O que os especialistas defendem é que a intervenção da Anvisa só é justificada nos pedidos de pipeline — produtos indisponíveis ou que não estivessem a ponto de ser lançados no mercado mundial. Segundo a legislação, se atendidos os requisitos, eles poderiam ser patenteados no país. Nesses casos, a agência desempenharia o papel de auxílio ao INPI.

A situação seria, assim, transitória e não permanente, como acontece hoje. “A intenção não foi transferir ou sequer dividir o poder do INPI com a Anvisa”, afirma Fabbri. “No momento em que a Anvisa se intromete na concessão do direito que não lhe diz respeito ela não só contraria a lei, mas também o interesse nacional”.

Ao obstar o caminho do registro de propriedade e desestimular a pesquisa e o desenvolvimento de novos medicamentos, a medida prejudicaria a população. Ainda porque, o Brasil é o único país no mundo onde a agência de propriedade intelectual não possui total autonomia na concessão de patentes.

A intervenção da agência sanitária “não é viável e é desarmônica com as leis de propriedade intelectuais mundiais”, diz a advogada Flavia Vasconcelos, do Trench, Rossi e Watanabe Advogados. O conflito de competência entre a Anvisa e o INPI é agravado pelo fato de não ser explícito por lei quais os critérios que a agência deve avaliar na concessão dos pedidos.

“A viabilidade (da interferência) só se daria se eles fossem acessórios aos usados pelo INPI”, afirma. Ou seja, outros requisitos que não a constatação da atividade inventiva e da aplicação industrial do produto. “Caso contrário ela fica sem pé nem cabeça e fere a isonomia das partes”, diz Flavia. Isso porque qualquer outro setor pode garantir a patente sem maiores problemas, exceto a indústria farmacêutica.
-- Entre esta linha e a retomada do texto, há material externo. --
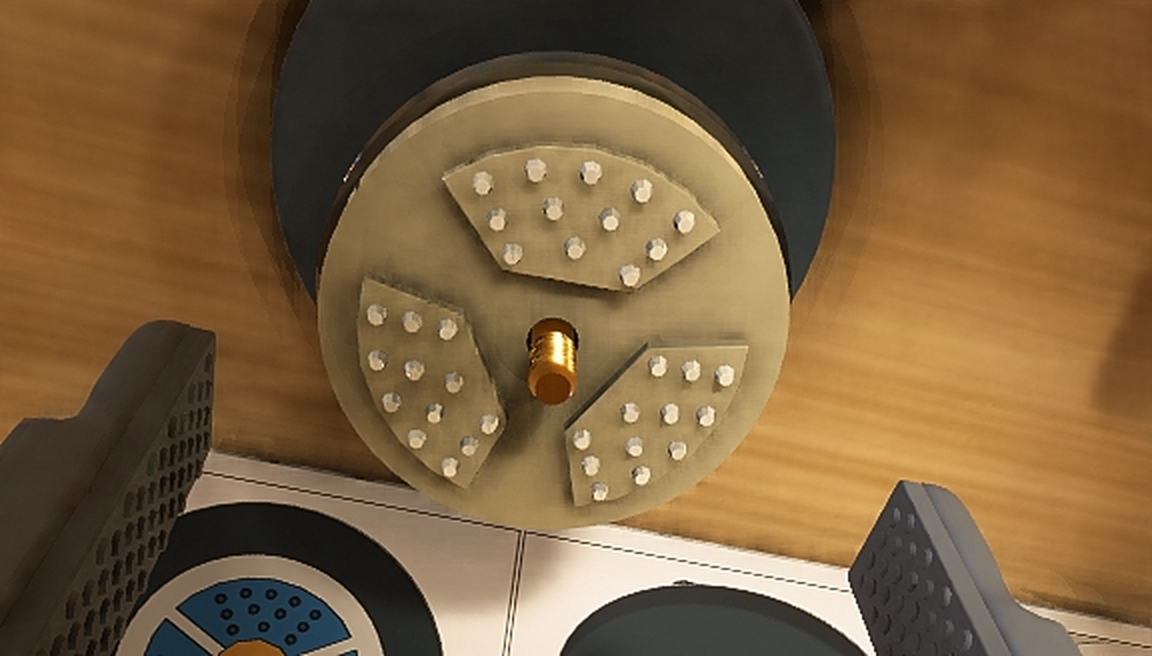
A discussão se prolonga para aspectos mais específicos da questão, como o fato de a Anvisa não concordar com a concessão de patentes de segundo uso — quando se descobre que uma mesma substância pode ser aplicada em doenças diferentes. Isso acontece quando depois de descoberta uma droga para problemas cardiovasculares, por exemplo, se conclui que ela serve também para tratar disfunções eréteis. “Como fazer investimentos se não existe a segurança temporária (sobre a descoberta)?”, questiona Tannus.

Outro lado

De acordo com a gerente de regulamentação sanitária internacional Anvisa, Ana Paula Jucá, no entanto, a atuação da agência existe para agregar conhecimentos técnicos próprios da área de saúde e que são fundamentais para apoiar a avaliação feita pelo INPI. “O governo decidiu que a melhor forma administrativa de apoiar a avaliação técnica de um produto tão sensível é contar com a anuência de um órgão sanitário”, afirma.

Segundo ela, há, sim, base jurídica para a intervenção da Anvisa no processo, já que foi por meio da Lei 10.196 que o artigo 229-C foi acrescentado à Lei de Propriedade Industrial. “Não se tem por objetivo cercear o direito de quem tem direito. A intenção é evitar a concessão indevida de patente”, diz Ana Paula.

A recusa de 30 dos 500 pedidos de patentes que chegaram ao órgão é, de acordo com Ana Paula, natural. “A questão não é tão desesperadora como colocada, estamos pegando esses 30 casos e rediscutindo cada um deles”.